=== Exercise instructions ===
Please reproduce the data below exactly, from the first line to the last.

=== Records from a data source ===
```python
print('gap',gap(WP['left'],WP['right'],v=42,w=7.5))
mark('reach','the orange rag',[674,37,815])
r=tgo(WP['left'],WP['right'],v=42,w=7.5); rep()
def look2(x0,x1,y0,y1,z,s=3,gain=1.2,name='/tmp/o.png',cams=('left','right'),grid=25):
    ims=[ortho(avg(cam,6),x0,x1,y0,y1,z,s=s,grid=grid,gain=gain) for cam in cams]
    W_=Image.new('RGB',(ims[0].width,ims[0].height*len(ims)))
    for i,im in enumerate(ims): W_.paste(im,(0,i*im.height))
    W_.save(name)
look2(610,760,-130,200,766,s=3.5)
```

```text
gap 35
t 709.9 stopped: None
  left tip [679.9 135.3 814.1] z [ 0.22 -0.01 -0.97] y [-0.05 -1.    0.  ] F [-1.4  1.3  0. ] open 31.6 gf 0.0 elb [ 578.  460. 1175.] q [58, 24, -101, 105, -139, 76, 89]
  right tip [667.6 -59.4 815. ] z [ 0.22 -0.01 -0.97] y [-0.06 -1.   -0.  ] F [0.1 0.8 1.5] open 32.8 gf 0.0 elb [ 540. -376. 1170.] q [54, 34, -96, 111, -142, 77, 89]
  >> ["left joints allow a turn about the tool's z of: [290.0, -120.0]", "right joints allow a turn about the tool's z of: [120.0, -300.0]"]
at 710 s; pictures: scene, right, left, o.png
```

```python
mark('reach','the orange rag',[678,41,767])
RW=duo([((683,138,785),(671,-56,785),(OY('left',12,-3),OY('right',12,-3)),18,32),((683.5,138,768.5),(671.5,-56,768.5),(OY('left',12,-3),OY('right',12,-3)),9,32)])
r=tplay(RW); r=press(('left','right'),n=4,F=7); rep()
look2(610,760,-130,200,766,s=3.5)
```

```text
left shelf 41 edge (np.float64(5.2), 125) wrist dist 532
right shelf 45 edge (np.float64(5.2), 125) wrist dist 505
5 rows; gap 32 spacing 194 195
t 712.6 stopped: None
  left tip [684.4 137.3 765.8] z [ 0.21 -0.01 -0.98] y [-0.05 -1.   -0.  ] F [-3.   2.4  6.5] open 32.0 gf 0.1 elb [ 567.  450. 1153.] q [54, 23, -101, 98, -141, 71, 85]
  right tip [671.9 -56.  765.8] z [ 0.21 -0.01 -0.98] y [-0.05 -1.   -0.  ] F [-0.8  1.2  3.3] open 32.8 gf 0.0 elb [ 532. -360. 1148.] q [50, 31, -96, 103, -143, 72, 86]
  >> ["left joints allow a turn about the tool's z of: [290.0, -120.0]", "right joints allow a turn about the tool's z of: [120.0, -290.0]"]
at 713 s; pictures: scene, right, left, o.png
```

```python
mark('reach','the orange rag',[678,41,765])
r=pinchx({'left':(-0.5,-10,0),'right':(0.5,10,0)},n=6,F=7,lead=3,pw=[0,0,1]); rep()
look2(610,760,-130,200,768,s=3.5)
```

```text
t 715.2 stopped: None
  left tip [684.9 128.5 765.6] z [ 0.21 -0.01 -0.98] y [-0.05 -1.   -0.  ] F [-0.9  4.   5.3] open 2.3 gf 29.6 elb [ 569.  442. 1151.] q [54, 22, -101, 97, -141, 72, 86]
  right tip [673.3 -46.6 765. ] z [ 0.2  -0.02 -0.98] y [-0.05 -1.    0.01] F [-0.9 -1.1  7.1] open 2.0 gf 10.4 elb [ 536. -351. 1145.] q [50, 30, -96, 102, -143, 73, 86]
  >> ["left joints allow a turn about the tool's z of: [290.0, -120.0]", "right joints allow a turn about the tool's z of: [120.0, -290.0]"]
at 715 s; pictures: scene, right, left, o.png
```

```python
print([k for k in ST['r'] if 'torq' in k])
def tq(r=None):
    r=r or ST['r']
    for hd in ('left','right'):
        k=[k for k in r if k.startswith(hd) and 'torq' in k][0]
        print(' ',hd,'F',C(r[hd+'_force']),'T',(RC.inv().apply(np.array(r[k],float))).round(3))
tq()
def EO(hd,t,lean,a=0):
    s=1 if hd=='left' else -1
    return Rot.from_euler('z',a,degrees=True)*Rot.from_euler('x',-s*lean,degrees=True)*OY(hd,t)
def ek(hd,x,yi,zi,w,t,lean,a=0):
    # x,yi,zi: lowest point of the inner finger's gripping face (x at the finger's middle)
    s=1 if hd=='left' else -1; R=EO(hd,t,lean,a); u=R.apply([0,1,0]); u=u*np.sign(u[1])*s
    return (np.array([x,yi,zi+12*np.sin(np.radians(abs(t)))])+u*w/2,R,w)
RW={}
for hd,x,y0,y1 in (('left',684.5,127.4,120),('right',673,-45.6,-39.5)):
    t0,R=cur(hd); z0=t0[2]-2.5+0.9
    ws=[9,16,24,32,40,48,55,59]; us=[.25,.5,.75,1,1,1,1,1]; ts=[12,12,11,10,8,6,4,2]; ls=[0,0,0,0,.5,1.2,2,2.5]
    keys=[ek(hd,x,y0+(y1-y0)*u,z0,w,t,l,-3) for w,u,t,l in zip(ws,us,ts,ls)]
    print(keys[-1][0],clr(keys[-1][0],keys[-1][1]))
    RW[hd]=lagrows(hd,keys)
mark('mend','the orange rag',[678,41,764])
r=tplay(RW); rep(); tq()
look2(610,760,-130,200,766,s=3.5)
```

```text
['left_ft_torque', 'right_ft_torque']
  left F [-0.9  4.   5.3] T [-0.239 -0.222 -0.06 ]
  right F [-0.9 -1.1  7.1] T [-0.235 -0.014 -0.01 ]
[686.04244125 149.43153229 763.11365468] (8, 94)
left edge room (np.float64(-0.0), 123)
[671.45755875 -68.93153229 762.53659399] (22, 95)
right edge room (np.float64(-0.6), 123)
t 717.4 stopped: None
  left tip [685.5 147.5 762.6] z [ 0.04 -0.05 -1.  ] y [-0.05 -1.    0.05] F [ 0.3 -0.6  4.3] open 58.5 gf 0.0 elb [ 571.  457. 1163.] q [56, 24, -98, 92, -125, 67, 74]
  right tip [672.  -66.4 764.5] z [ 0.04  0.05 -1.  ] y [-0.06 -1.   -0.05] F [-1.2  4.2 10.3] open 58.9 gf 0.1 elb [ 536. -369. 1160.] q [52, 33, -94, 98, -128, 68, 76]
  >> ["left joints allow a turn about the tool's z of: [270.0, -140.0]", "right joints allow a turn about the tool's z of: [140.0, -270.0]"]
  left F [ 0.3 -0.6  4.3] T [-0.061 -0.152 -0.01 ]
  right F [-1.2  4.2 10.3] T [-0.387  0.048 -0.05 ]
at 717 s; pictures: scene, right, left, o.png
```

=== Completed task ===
```python
print('gap',gap(WP['left'],WP['right'],v=42,w=7.5))
mark('reach','the orange rag',[674,37,815])
r=tgo(WP['left'],WP['right'],v=42,w=7.5); rep()
def look2(x0,x1,y0,y1,z,s=3,gain=1.2,name='/tmp/o.png',cams=('left','right'),grid=25):
    ims=[ortho(avg(cam,6),x0,x1,y0,y1,z,s=s,grid=grid,gain=gain) for cam in cams]
    W_=Image.new('RGB',(ims[0].width,ims[0].height*len(ims)))
    for i,im in enumerate(ims): W_.paste(im,(0,i*im.height))
    W_.save(name)
look2(610,760,-130,200,766,s=3.5)
```

```text
gap 35
t 709.9 stopped: None
  left tip [679.9 135.3 814.1] z [ 0.22 -0.01 -0.97] y [-0.05 -1.    0.  ] F [-1.4  1.3  0. ] open 31.6 gf 0.0 elb [ 578.  460. 1175.] q [58, 24, -101, 105, -139, 76, 89]
  right tip [667.6 -59.4 815. ] z [ 0.22 -0.01 -0.97] y [-0.06 -1.   -0.  ] F [0.1 0.8 1.5] open 32.8 gf 0.0 elb [ 540. -376. 1170.] q [54, 34, -96, 111, -142, 77, 89]
  >> ["left joints allow a turn about the tool's z of: [290.0, -120.0]", "right joints allow a turn about the tool's z of: [120.0, -300.0]"]
at 710 s; pictures: scene, right, left, o.png
```

```python
mark('reach','the orange rag',[678,41,767])
RW=duo([((683,138,785),(671,-56,785),(OY('left',12,-3),OY('right',12,-3)),18,32),((683.5,138,768.5),(671.5,-56,768.5),(OY('left',12,-3),OY('right',12,-3)),9,32)])
r=tplay(RW); r=press(('left','right'),n=4,F=7); rep()
look2(610,760,-130,200,766,s=3.5)
```

```text
left shelf 41 edge (np.float64(5.2), 125) wrist dist 532
right shelf 45 edge (np.float64(5.2), 125) wrist dist 505
5 rows; gap 32 spacing 194 195
t 712.6 stopped: None
  left tip [684.4 137.3 765.8] z [ 0.21 -0.01 -0.98] y [-0.05 -1.   -0.  ] F [-3.   2.4  6.5] open 32.0 gf 0.1 elb [ 567.  450. 1153.] q [54, 23, -101, 98, -141, 71, 85]
  right tip [671.9 -56.  765.8] z [ 0.21 -0.01 -0.98] y [-0.05 -1.   -0.  ] F [-0.8  1.2  3.3] open 32.8 gf 0.0 elb [ 532. -360. 1148.] q [50, 31, -96, 103, -143, 72, 86]
  >> ["left joints allow a turn about the tool's z of: [290.0, -120.0]", "right joints allow a turn about the tool's z of: [120.0, -290.0]"]
at 713 s; pictures: scene, right, left, o.png
```

```python
mark('reach','the orange rag',[678,41,765])
r=pinchx({'left':(-0.5,-10,0),'right':(0.5,10,0)},n=6,F=7,lead=3,pw=[0,0,1]); rep()
look2(610,760,-130,200,768,s=3.5)
```

```text
t 715.2 stopped: None
  left tip [684.9 128.5 765.6] z [ 0.21 -0.01 -0.98] y [-0.05 -1.   -0.  ] F [-0.9  4.   5.3] open 2.3 gf 29.6 elb [ 569.  442. 1151.] q [54, 22, -101, 97, -141, 72, 86]
  right tip [673.3 -46.6 765. ] z [ 0.2  -0.02 -0.98] y [-0.05 -1.    0.01] F [-0.9 -1.1  7.1] open 2.0 gf 10.4 elb [ 536. -351. 1145.] q [50, 30, -96, 102, -143, 73, 86]
  >> ["left joints allow a turn about the tool's z of: [290.0, -120.0]", "right joints allow a turn about the tool's z of: [120.0, -290.0]"]
at 715 s; pictures: scene, right, left, o.png
```

```python
print([k for k in ST['r'] if 'torq' in k])
def tq(r=None):
    r=r or ST['r']
    for hd in ('left','right'):
        k=[k for k in r if k.startswith(hd) and 'torq' in k][0]
        print(' ',hd,'F',C(r[hd+'_force']),'T',(RC.inv().apply(np.array(r[k],float))).round(3))
tq()
def EO(hd,t,lean,a=0):
    s=1 if hd=='left' else -1
    return Rot.from_euler('z',a,degrees=True)*Rot.from_euler('x',-s*lean,degrees=True)*OY(hd,t)
def ek(hd,x,yi,zi,w,t,lean,a=0):
    # x,yi,zi: lowest point of the inner finger's gripping face (x at the finger's middle)
    s=1 if hd=='left' else -1; R=EO(hd,t,lean,a); u=R.apply([0,1,0]); u=u*np.sign(u[1])*s
    return (np.array([x,yi,zi+12*np.sin(np.radians(abs(t)))])+u*w/2,R,w)
RW={}
for hd,x,y0,y1 in (('left',684.5,127.4,120),('right',673,-45.6,-39.5)):
    t0,R=cur(hd); z0=t0[2]-2.5+0.9
    ws=[9,16,24,32,40,48,55,59]; us=[.25,.5,.75,1,1,1,1,1]; ts=[12,12,11,10,8,6,4,2]; ls=[0,0,0,0,.5,1.2,2,2.5]
    keys=[ek(hd,x,y0+(y1-y0)*u,z0,w,t,l,-3) for w,u,t,l in zip(ws,us,ts,ls)]
    print(keys[-1][0],clr(keys[-1][0],keys[-1][1]))
    RW[hd]=lagrows(hd,keys)
mark('mend','the orange rag',[678,41,764])
r=tplay(RW); rep(); tq()
look2(610,760,-130,200,766,s=3.5)
```

```text
['left_ft_torque', 'right_ft_torque']
  left F [-0.9  4.   5.3] T [-0.239 -0.222 -0.06 ]
  right F [-0.9 -1.1  7.1] T [-0.235 -0.014 -0.01 ]
[686.04244125 149.43153229 763.11365468] (8, 94)
left edge room (np.float64(-0.0), 123)
[671.45755875 -68.93153229 762.53659399] (22, 95)
right edge room (np.float64(-0.6), 123)
t 717.4 stopped: None
  left tip [685.5 147.5 762.6] z [ 0.04 -0.05 -1.  ] y [-0.05 -1.    0.05] F [ 0.3 -0.6  4.3] open 58.5 gf 0.0 elb [ 571.  457. 1163.] q [56, 24, -98, 92, -125, 67, 74]
  right tip [672.  -66.4 764.5] z [ 0.04  0.05 -1.  ] y [-0.06 -1.   -0.05] F [-1.2  4.2 10.3] open 58.9 gf 0.1 elb [ 536. -369. 1160.] q [52, 33, -94, 98, -128, 68, 76]
  >> ["left joints allow a turn about the tool's z of: [270.0, -140.0]", "right joints allow a turn about the tool's z of: [140.0, -270.0]"]
  left F [ 0.3 -0.6  4.3] T [-0.061 -0.152 -0.01 ]
  right F [-1.2  4.2 10.3] T [-0.387  0.048 -0.05 ]
at 717 s; pictures: scene, right, left, o.png
```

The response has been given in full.